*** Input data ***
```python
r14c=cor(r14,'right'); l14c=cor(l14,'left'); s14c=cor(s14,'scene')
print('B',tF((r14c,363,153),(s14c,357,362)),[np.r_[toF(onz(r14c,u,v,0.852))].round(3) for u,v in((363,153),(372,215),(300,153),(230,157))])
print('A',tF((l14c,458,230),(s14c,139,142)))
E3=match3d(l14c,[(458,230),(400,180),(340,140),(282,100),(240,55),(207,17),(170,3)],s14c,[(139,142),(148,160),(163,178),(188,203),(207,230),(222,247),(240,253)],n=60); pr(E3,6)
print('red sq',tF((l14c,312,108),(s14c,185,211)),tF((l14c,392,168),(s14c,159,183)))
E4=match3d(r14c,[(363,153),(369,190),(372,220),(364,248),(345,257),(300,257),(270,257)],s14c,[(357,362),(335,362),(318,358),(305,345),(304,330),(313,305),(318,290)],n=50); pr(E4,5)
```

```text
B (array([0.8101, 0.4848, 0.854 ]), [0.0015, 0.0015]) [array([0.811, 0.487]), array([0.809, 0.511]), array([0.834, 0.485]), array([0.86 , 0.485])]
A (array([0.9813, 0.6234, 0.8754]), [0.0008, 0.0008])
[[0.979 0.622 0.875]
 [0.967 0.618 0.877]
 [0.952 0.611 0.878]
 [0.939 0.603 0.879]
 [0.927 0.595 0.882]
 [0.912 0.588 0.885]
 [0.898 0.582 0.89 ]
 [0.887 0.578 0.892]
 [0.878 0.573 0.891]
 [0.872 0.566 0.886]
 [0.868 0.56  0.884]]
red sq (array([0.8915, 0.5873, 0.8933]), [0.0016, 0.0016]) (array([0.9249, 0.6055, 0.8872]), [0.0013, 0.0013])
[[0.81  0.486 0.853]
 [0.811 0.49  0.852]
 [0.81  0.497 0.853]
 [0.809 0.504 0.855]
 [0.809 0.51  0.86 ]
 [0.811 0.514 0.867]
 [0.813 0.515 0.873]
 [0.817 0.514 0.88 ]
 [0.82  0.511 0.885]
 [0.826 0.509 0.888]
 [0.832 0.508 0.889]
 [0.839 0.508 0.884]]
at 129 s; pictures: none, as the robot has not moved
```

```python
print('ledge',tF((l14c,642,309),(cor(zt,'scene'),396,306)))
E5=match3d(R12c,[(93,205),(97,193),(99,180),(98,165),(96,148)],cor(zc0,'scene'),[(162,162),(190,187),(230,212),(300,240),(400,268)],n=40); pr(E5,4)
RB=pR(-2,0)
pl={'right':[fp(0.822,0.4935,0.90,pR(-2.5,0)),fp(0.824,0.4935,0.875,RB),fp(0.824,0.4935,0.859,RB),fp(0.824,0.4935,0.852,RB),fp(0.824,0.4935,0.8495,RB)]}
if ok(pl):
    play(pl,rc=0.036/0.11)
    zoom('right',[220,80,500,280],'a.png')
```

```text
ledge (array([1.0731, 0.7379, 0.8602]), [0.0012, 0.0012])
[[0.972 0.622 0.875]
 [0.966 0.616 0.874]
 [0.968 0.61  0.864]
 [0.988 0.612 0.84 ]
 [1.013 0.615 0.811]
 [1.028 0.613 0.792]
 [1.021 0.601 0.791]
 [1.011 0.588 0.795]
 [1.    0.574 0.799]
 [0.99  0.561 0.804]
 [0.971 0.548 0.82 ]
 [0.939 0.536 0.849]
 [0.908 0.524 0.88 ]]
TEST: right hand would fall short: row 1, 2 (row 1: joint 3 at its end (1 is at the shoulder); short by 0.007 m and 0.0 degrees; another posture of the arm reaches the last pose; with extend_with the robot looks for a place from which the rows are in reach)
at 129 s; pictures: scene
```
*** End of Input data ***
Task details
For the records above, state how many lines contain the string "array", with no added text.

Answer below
4